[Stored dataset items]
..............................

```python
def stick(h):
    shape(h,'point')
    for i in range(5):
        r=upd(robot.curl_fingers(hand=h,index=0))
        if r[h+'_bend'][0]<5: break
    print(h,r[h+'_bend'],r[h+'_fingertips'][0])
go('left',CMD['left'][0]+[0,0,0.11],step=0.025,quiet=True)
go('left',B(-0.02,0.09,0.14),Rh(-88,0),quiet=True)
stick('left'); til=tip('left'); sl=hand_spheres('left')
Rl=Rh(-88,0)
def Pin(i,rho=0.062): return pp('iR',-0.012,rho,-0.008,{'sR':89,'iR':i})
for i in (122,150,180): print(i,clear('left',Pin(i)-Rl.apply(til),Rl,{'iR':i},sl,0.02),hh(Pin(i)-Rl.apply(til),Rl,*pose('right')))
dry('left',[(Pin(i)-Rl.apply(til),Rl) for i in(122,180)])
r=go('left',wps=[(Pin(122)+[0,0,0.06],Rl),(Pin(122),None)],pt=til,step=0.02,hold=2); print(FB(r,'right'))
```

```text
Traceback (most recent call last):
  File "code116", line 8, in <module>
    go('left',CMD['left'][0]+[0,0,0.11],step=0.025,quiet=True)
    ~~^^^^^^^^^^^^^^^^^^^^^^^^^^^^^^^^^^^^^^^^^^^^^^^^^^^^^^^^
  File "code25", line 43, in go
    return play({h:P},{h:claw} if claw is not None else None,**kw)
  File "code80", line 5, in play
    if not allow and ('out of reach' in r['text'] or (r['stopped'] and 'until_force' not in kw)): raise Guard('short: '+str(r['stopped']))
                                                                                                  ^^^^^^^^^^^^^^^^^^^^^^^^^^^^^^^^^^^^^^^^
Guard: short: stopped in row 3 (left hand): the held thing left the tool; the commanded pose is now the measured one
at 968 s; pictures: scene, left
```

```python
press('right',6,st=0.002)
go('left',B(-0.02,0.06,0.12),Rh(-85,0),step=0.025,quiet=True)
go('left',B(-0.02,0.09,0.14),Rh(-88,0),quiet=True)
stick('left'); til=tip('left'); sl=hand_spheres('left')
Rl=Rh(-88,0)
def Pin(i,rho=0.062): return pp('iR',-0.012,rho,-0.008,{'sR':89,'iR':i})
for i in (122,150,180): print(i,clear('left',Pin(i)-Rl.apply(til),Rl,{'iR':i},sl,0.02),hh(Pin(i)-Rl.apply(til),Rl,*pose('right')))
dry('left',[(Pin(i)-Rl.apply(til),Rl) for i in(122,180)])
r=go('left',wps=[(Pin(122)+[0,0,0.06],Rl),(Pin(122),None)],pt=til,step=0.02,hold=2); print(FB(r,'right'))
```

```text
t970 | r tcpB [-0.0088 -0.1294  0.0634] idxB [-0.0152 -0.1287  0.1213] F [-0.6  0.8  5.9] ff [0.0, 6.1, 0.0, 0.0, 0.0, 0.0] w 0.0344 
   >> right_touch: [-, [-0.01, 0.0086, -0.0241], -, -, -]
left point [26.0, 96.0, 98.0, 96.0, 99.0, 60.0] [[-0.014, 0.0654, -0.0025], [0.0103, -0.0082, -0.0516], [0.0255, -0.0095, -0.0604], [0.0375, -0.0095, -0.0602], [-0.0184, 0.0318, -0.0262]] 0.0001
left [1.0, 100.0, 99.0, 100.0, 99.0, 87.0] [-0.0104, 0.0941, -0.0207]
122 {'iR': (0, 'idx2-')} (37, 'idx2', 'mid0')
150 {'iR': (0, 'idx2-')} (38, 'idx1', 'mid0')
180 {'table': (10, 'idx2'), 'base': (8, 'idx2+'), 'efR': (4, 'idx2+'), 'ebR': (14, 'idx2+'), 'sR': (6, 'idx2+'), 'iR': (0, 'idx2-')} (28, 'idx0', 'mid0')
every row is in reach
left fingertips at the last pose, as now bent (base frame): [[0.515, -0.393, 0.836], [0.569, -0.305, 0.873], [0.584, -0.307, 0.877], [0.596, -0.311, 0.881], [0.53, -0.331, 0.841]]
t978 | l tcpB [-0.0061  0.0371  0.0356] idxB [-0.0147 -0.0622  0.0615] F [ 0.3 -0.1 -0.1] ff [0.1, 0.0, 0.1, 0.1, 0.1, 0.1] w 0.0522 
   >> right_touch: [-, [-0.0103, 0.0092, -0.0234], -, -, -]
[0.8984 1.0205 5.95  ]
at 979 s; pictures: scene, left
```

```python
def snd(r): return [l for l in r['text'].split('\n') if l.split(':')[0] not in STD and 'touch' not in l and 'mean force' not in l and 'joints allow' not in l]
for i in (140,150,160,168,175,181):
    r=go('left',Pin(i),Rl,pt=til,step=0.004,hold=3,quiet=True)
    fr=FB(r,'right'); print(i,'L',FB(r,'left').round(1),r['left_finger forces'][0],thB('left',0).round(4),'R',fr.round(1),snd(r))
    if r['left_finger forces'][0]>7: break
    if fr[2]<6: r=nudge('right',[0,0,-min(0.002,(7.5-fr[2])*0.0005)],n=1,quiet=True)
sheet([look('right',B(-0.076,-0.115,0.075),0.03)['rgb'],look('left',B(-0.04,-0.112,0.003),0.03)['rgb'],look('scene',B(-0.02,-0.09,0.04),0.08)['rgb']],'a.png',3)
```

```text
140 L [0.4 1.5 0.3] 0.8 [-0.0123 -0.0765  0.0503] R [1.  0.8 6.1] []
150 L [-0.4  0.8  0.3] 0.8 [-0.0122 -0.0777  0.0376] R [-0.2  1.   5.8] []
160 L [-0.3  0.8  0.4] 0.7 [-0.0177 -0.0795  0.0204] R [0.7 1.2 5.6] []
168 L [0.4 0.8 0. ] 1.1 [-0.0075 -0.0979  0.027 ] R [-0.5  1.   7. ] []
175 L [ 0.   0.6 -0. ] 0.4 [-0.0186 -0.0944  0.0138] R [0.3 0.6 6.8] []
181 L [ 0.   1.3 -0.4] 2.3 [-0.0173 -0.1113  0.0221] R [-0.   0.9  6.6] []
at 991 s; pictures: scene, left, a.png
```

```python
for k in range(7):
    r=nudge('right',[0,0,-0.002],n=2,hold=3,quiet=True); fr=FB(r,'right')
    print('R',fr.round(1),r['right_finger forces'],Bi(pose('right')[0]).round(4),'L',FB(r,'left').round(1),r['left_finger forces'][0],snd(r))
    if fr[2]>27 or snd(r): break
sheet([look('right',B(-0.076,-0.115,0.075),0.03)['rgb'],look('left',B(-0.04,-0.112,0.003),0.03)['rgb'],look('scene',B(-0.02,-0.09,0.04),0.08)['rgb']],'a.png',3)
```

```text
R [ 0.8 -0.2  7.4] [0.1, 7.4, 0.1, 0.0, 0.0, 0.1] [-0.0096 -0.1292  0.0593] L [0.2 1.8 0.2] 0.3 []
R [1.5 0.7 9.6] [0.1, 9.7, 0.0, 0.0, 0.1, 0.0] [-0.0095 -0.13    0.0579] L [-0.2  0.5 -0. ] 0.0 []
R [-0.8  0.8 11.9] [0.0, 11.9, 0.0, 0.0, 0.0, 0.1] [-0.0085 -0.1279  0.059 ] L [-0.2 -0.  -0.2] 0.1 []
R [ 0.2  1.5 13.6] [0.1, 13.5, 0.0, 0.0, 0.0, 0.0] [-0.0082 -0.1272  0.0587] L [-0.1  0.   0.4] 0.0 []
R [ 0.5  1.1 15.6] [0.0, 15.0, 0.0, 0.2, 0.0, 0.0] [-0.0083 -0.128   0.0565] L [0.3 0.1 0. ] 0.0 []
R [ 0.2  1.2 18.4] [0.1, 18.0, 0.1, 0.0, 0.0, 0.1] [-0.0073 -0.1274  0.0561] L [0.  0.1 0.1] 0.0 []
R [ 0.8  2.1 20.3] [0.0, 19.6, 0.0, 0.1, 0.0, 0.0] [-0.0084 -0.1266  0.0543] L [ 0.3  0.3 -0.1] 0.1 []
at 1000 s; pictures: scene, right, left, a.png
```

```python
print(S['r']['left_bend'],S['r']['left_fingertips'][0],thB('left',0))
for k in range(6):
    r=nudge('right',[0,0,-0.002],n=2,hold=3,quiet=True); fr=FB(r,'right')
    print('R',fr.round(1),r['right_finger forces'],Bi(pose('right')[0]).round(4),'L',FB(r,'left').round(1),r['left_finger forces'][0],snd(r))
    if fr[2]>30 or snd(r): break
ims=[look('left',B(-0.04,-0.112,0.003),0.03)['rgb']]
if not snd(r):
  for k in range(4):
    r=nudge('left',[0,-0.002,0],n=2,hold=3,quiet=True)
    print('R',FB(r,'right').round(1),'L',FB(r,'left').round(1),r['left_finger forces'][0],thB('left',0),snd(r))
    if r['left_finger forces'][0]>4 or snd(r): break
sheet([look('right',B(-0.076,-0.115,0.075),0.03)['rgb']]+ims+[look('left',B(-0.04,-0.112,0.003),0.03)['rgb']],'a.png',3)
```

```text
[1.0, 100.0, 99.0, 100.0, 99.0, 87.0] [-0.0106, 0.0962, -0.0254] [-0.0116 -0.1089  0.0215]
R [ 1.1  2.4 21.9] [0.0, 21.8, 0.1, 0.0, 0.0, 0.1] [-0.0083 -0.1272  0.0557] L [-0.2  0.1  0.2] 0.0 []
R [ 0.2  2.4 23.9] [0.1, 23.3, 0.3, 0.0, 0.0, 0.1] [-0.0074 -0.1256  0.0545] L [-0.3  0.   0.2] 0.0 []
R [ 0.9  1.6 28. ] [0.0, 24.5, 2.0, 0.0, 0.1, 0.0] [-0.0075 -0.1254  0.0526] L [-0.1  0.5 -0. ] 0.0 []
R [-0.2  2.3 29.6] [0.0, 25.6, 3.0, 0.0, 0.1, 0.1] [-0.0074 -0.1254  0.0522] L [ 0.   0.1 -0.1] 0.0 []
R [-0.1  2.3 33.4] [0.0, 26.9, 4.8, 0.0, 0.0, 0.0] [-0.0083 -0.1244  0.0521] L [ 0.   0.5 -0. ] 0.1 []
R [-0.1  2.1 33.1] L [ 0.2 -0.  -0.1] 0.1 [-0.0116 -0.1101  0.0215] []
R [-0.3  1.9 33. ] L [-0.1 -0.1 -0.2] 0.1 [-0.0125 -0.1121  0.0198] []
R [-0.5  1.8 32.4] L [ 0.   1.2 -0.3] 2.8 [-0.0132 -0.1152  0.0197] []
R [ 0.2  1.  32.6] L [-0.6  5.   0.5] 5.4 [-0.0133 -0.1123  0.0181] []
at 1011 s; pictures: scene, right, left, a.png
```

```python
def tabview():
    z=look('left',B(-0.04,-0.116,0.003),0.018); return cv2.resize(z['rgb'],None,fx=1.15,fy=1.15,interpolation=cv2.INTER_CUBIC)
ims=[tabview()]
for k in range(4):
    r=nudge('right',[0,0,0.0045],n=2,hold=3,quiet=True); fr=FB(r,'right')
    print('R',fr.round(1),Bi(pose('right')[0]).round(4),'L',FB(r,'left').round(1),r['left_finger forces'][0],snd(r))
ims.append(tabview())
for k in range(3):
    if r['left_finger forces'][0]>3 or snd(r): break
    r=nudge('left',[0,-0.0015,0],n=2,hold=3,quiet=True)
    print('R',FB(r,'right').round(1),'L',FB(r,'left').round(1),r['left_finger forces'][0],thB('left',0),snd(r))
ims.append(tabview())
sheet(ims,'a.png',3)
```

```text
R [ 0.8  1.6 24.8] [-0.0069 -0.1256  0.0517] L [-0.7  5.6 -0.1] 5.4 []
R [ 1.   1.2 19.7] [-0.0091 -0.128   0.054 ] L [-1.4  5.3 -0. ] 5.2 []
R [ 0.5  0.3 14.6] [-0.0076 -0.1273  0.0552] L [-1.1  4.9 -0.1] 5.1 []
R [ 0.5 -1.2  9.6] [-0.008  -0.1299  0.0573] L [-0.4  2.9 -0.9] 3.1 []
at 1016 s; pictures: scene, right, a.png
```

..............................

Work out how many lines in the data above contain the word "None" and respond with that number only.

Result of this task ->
4